He didn't speak to me at breakfast.
Not a word. Not a glance.
Malik sat at the far end of the table, arm in a sling, his back rigid. His cereal sat untouched, the spoon clutched loosely in his hand.
I hovered at the other end, unsure if I should sit or leave. My throat felt raw, my hands trembling.
"I don't want to touch you."
The words echoed inside my head. Not spoken aloud, but as real as if they had been.
I tried. I really did.
"Do you… want juice?" I asked, my voice fragile.
He shook his head without looking at me.
"Do you… want me to help you with your homework?"
Another shake.
Everything I did to reach him only seemed to push him further away. The more I tried to fix things, the more I realized that every movement, every glance, every attempt to care was part of the wave I had created.

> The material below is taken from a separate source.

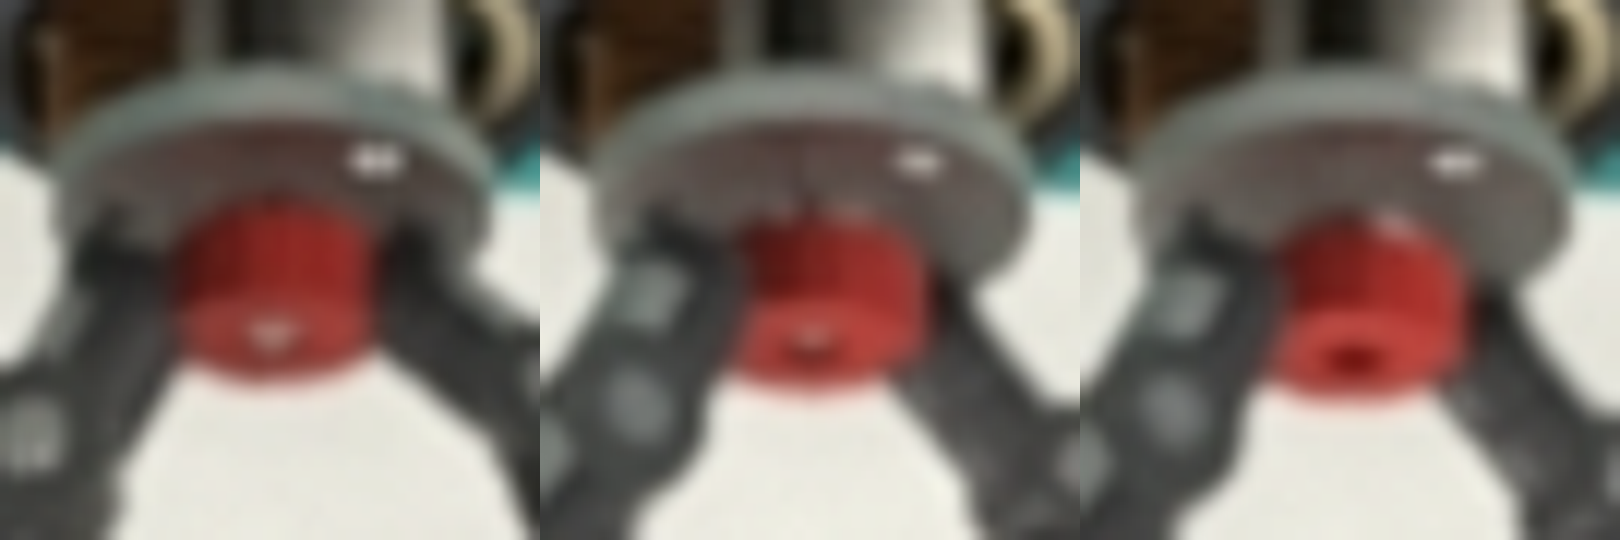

After school, he didn't come home immediately. He stayed outside, in the yard, sitting on the porch steps.
I watched him through the window, heart hammering. Every second I didn't intervene felt wrong. Every second I did intervene felt dangerous.
By the time he came inside, the sun had already dipped below the horizon.

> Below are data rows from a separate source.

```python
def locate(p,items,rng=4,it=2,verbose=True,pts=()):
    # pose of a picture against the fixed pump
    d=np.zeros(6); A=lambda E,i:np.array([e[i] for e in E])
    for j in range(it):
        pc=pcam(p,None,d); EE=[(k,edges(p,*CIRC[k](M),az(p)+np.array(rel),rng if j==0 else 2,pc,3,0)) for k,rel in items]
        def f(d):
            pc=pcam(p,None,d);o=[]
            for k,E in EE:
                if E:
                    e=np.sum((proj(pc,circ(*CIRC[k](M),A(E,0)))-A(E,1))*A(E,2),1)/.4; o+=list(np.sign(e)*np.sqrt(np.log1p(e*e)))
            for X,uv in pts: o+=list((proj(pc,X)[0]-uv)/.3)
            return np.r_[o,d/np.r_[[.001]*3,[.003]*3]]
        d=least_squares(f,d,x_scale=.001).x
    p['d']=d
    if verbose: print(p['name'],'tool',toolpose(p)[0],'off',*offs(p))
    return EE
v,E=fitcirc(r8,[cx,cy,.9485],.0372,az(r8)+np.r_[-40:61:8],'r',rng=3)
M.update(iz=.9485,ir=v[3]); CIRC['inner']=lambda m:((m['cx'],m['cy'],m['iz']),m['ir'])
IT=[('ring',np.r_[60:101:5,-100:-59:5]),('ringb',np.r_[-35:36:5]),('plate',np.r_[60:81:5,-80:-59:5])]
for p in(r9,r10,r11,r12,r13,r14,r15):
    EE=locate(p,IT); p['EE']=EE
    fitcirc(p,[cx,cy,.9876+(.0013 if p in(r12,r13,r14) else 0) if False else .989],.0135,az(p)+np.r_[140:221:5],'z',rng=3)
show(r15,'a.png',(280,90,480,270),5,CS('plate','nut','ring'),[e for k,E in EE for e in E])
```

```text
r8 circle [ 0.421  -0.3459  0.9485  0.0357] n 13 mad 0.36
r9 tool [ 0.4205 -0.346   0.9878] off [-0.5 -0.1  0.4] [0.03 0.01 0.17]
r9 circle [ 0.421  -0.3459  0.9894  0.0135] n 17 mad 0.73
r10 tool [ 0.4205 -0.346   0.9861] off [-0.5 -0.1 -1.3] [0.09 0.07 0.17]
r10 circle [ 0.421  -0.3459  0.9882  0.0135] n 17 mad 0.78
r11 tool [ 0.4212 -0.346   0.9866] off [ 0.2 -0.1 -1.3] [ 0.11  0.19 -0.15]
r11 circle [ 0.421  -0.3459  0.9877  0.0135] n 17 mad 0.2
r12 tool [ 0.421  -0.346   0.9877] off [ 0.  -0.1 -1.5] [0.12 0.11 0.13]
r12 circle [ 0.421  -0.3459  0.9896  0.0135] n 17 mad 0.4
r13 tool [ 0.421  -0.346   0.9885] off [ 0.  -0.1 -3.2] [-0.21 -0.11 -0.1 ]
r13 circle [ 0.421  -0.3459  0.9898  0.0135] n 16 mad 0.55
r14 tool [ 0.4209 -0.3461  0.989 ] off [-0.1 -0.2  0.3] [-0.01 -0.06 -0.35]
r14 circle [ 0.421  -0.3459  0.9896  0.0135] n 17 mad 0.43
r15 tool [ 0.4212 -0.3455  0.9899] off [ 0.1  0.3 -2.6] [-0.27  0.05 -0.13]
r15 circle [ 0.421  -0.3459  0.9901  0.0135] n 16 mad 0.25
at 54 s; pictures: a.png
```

He walked past me, head down, shoulders hunched. Not a word. Not a look.
I wanted to scream, to beg, to explain. But I couldn't. Words were too dangerous. Words might create a sentence that made the tragedy even worse.
So I did nothing.
The next few days blurred together.
I didn't leave my room.
I barely ate.
I scribbled sentences in my notebook:
"It wasn't supposed to happen like this."
"She's the reason."
"It's already too late."
I traced the words with my fingertips until the ink blurred.
Even my parents noticed. But I couldn't talk to them. I couldn't tell them what was happening.
Because if I did… if I explained…
"She will break him."
Lina had felt it too.
Malik felt it.
And I could feel it everywhere. The sentences, the wave, the ripples, all spinning faster, building momentum, and I was at the center.
By nightfall, I could hear Malik pacing in his room.
I sat on my bed, clutching my notebook, whispering apologies into the dark.
"I didn't mean to hurt you…"
The words didn't reach him. He didn't answer.
And the worst part? I knew they never would.
The distance wasn't just physical anymore.
It was emotional.
It was permanent.
The cracks were widening.
And the wave I had created was growing unstoppable.